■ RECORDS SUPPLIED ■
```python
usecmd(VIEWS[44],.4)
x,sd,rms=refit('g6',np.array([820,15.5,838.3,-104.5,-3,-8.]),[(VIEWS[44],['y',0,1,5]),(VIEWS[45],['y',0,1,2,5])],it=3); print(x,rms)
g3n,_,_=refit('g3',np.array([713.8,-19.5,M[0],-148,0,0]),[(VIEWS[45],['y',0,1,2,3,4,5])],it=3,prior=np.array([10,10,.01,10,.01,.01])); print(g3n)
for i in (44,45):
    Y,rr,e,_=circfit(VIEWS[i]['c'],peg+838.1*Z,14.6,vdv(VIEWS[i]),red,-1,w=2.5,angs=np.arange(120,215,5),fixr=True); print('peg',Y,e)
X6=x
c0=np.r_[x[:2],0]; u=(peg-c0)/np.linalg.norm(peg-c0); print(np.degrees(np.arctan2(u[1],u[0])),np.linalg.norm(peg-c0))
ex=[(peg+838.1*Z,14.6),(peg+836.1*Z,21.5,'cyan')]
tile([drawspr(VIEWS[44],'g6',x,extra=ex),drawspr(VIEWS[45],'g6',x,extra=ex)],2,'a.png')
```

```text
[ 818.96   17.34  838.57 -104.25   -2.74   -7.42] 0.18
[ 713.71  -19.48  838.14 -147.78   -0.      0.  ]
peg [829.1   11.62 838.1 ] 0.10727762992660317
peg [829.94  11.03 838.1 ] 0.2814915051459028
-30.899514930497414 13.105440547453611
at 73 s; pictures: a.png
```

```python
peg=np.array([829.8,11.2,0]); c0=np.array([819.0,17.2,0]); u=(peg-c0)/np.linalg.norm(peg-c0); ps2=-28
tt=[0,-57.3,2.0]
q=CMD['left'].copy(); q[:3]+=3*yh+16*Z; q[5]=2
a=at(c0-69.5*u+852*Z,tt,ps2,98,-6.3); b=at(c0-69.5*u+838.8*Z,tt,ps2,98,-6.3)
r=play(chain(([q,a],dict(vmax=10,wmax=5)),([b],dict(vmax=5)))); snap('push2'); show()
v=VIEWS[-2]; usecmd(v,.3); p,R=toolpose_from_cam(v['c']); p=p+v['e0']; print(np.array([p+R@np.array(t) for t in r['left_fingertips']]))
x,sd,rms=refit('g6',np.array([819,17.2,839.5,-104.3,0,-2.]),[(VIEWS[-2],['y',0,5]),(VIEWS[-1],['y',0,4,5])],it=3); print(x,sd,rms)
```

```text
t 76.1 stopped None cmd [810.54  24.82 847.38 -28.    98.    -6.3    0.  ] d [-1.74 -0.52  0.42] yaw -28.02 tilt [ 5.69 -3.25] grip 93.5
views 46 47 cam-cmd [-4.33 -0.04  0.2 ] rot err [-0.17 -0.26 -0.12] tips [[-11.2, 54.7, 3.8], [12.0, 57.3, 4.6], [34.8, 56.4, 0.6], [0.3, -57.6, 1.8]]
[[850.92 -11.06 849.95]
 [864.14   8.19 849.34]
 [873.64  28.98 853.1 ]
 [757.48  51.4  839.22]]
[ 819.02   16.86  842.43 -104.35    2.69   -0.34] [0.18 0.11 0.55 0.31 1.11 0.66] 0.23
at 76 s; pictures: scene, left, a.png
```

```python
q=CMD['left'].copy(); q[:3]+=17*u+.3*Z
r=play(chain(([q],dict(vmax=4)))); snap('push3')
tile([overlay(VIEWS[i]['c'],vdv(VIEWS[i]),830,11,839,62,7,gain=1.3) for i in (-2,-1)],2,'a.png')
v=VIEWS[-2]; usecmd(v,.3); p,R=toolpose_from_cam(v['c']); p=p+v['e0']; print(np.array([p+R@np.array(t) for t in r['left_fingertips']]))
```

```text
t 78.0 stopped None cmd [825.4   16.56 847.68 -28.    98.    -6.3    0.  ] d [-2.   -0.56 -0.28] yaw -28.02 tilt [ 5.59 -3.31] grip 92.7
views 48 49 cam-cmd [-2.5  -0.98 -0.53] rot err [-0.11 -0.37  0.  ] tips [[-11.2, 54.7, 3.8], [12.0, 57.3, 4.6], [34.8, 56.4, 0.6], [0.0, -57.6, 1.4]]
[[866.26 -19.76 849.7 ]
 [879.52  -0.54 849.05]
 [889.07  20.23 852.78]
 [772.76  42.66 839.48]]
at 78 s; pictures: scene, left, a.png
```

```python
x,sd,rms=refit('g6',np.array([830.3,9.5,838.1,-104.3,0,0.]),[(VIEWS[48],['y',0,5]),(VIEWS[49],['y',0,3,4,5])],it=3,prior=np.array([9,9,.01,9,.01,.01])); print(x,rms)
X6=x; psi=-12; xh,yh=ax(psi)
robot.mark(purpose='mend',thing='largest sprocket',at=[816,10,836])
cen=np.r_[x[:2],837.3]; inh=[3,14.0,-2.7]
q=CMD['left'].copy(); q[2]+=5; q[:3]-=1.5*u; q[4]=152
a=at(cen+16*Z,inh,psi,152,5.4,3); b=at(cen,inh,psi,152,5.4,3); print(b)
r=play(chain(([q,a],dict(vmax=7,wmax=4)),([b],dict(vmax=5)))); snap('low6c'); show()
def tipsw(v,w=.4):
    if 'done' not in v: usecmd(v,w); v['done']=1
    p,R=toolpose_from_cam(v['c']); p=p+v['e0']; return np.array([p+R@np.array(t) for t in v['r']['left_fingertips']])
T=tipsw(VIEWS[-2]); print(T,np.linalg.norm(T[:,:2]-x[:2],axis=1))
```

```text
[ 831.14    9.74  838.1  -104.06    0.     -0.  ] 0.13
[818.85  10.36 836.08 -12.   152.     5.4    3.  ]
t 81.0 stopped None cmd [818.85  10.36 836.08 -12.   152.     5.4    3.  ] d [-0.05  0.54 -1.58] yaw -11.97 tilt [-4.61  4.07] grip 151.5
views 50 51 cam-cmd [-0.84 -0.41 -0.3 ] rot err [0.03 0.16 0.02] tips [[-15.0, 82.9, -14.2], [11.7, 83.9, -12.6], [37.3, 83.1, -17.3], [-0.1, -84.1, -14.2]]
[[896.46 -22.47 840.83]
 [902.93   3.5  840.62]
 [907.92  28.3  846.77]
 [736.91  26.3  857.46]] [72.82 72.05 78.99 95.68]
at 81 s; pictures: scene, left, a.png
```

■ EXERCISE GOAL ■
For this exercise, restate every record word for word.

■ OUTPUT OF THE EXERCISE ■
```python
usecmd(VIEWS[44],.4)
x,sd,rms=refit('g6',np.array([820,15.5,838.3,-104.5,-3,-8.]),[(VIEWS[44],['y',0,1,5]),(VIEWS[45],['y',0,1,2,5])],it=3); print(x,rms)
g3n,_,_=refit('g3',np.array([713.8,-19.5,M[0],-148,0,0]),[(VIEWS[45],['y',0,1,2,3,4,5])],it=3,prior=np.array([10,10,.01,10,.01,.01])); print(g3n)
for i in (44,45):
    Y,rr,e,_=circfit(VIEWS[i]['c'],peg+838.1*Z,14.6,vdv(VIEWS[i]),red,-1,w=2.5,angs=np.arange(120,215,5),fixr=True); print('peg',Y,e)
X6=x
c0=np.r_[x[:2],0]; u=(peg-c0)/np.linalg.norm(peg-c0); print(np.degrees(np.arctan2(u[1],u[0])),np.linalg.norm(peg-c0))
ex=[(peg+838.1*Z,14.6),(peg+836.1*Z,21.5,'cyan')]
tile([drawspr(VIEWS[44],'g6',x,extra=ex),drawspr(VIEWS[45],'g6',x,extra=ex)],2,'a.png')
```

```text
[ 818.96   17.34  838.57 -104.25   -2.74   -7.42] 0.18
[ 713.71  -19.48  838.14 -147.78   -0.      0.  ]
peg [829.1   11.62 838.1 ] 0.10727762992660317
peg [829.94  11.03 838.1 ] 0.2814915051459028
-30.899514930497414 13.105440547453611
at 73 s; pictures: a.png
```

```python
peg=np.array([829.8,11.2,0]); c0=np.array([819.0,17.2,0]); u=(peg-c0)/np.linalg.norm(peg-c0); ps2=-28
tt=[0,-57.3,2.0]
q=CMD['left'].copy(); q[:3]+=3*yh+16*Z; q[5]=2
a=at(c0-69.5*u+852*Z,tt,ps2,98,-6.3); b=at(c0-69.5*u+838.8*Z,tt,ps2,98,-6.3)
r=play(chain(([q,a],dict(vmax=10,wmax=5)),([b],dict(vmax=5)))); snap('push2'); show()
v=VIEWS[-2]; usecmd(v,.3); p,R=toolpose_from_cam(v['c']); p=p+v['e0']; print(np.array([p+R@np.array(t) for t in r['left_fingertips']]))
x,sd,rms=refit('g6',np.array([819,17.2,839.5,-104.3,0,-2.]),[(VIEWS[-2],['y',0,5]),(VIEWS[-1],['y',0,4,5])],it=3); print(x,sd,rms)
```

```text
t 76.1 stopped None cmd [810.54  24.82 847.38 -28.    98.    -6.3    0.  ] d [-1.74 -0.52  0.42] yaw -28.02 tilt [ 5.69 -3.25] grip 93.5
views 46 47 cam-cmd [-4.33 -0.04  0.2 ] rot err [-0.17 -0.26 -0.12] tips [[-11.2, 54.7, 3.8], [12.0, 57.3, 4.6], [34.8, 56.4, 0.6], [0.3, -57.6, 1.8]]
[[850.92 -11.06 849.95]
 [864.14   8.19 849.34]
 [873.64  28.98 853.1 ]
 [757.48  51.4  839.22]]
[ 819.02   16.86  842.43 -104.35    2.69   -0.34] [0.18 0.11 0.55 0.31 1.11 0.66] 0.23
at 76 s; pictures: scene, left, a.png
```

```python
q=CMD['left'].copy(); q[:3]+=17*u+.3*Z
r=play(chain(([q],dict(vmax=4)))); snap('push3')
tile([overlay(VIEWS[i]['c'],vdv(VIEWS[i]),830,11,839,62,7,gain=1.3) for i in (-2,-1)],2,'a.png')
v=VIEWS[-2]; usecmd(v,.3); p,R=toolpose_from_cam(v['c']); p=p+v['e0']; print(np.array([p+R@np.array(t) for t in r['left_fingertips']]))
```

```text
t 78.0 stopped None cmd [825.4   16.56 847.68 -28.    98.    -6.3    0.  ] d [-2.   -0.56 -0.28] yaw -28.02 tilt [ 5.59 -3.31] grip 92.7
views 48 49 cam-cmd [-2.5  -0.98 -0.53] rot err [-0.11 -0.37  0.  ] tips [[-11.2, 54.7, 3.8], [12.0, 57.3, 4.6], [34.8, 56.4, 0.6], [0.0, -57.6, 1.4]]
[[866.26 -19.76 849.7 ]
 [879.52  -0.54 849.05]
 [889.07  20.23 852.78]
 [772.76  42.66 839.48]]
at 78 s; pictures: scene, left, a.png
```

```python
x,sd,rms=refit('g6',np.array([830.3,9.5,838.1,-104.3,0,0.]),[(VIEWS[48],['y',0,5]),(VIEWS[49],['y',0,3,4,5])],it=3,prior=np.array([9,9,.01,9,.01,.01])); print(x,rms)
X6=x; psi=-12; xh,yh=ax(psi)
robot.mark(purpose='mend',thing='largest sprocket',at=[816,10,836])
cen=np.r_[x[:2],837.3]; inh=[3,14.0,-2.7]
q=CMD['left'].copy(); q[2]+=5; q[:3]-=1.5*u; q[4]=152
a=at(cen+16*Z,inh,psi,152,5.4,3); b=at(cen,inh,psi,152,5.4,3); print(b)
r=play(chain(([q,a],dict(vmax=7,wmax=4)),([b],dict(vmax=5)))); snap('low6c'); show()
def tipsw(v,w=.4):
    if 'done' not in v: usecmd(v,w); v['done']=1
    p,R=toolpose_from_cam(v['c']); p=p+v['e0']; return np.array([p+R@np.array(t) for t in v['r']['left_fingertips']])
T=tipsw(VIEWS[-2]); print(T,np.linalg.norm(T[:,:2]-x[:2],axis=1))
```

```text
[ 831.14    9.74  838.1  -104.06    0.     -0.  ] 0.13
[818.85  10.36 836.08 -12.   152.     5.4    3.  ]
t 81.0 stopped None cmd [818.85  10.36 836.08 -12.   152.     5.4    3.  ] d [-0.05  0.54 -1.58] yaw -11.97 tilt [-4.61  4.07] grip 151.5
views 50 51 cam-cmd [-0.84 -0.41 -0.3 ] rot err [0.03 0.16 0.02] tips [[-15.0, 82.9, -14.2], [11.7, 83.9, -12.6], [37.3, 83.1, -17.3], [-0.1, -84.1, -14.2]]
[[896.46 -22.47 840.83]
 [902.93   3.5  840.62]
 [907.92  28.3  846.77]
 [736.91  26.3  857.46]] [72.82 72.05 78.99 95.68]
at 81 s; pictures: scene, left, a.png
```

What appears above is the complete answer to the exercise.